11 marca miał miejsce upadek Runego Holty na treningu Get Well Toruń. Krótko po tym przykrym zdarzeniu w klubie zapewniano, że żużlowiec przez kilka dni nie będzie mógł latać samolotem, ale lada moment wskoczy na motocykl. Czas jednak leci, a Holta nie wraca na tor. Nie ma go w awizowanym składzie na pierwszy mecz ze Stelmet Falubazem Zielona Góra.
Od osób, które były na tamtym feralnym dla Holty treningu słyszymy, że problemem nie jest odma płucna, lecz ubiegłoroczna kontuzja złamanej nogi. Ponoć jeszcze nie wszystkie rany się zabliźniły. Klub zaprzecza. Adam Krużyński, przewodniczący rady nadzorczej Get Well, mówi, że to nieprawda. Stwierdza, że Holta ma odmę i naderwany płat płuca.
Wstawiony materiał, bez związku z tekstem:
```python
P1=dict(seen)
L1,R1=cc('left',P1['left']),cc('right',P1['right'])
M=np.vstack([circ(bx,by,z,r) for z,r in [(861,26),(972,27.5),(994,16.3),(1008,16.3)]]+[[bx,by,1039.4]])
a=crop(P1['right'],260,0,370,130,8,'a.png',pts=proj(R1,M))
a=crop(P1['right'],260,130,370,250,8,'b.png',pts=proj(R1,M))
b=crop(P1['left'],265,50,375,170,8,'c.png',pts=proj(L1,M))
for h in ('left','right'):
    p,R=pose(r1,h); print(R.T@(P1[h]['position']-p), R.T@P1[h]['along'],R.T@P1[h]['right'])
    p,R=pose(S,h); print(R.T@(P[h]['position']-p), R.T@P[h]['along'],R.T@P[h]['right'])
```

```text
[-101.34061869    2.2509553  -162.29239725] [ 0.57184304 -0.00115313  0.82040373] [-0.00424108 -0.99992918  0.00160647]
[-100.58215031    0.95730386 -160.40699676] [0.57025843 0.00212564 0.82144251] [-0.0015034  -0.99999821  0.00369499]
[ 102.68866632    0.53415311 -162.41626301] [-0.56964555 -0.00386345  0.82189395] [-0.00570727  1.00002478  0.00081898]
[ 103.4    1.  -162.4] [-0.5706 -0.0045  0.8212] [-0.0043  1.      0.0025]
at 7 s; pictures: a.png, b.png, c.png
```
W związku z tym potrzebuje jeszcze tygodnia odpoczynku, a potem spróbuje wsiąść na motocykl.
Czytaj także: Kontuzje zawodników zmienią układ sił w PGE Ekstralidze
W Get Well mają nadzieję, że jak wszystko dobrze pójdzie, to w okolicach Wielkanocy Holta będzie gotowy do ścigania. To by znaczyło, że na pewno nie wystąpi także w meczu drugiej kolejki z Fogo Unią Leszno. Może jednak pojechać z drużyną na wyjazdowe spotkanie do Wrocławia, z Betard Spartą. Z punktu widzenia interesu toruńskiego zespołu byłoby to wskazane, bo menedżer Jacek Frątczak, przynajmniej tak to teraz wygląda, nie ma wielkiego pola do manewru taktycznego.
Nie można liczyć na to, że dziurę po Holcie załatają juniorzy, bo w Get Well to akurat wielka niewiadoma. Także rezerwowy Jack Holder nie jest na razie w takiej formie, by w ciemno można było założyć, że będzie zdobywał w granicach 10 punktów. Inna sprawa, że nie wiadomo, czy nie będzie miał innych luk do łatania. Zdrowy Holta jest bardzo potrzebny Get Well. Zapewnienia Krużyńskiego, że jego przedłużająca się absencja nie ma związku z kontuzjowaną rok temu nogą, są o tyle ważne, iż dają nadzieję, że gdy już Rune wróci, to jest szansa, że pojedzie na dobrym poziomie.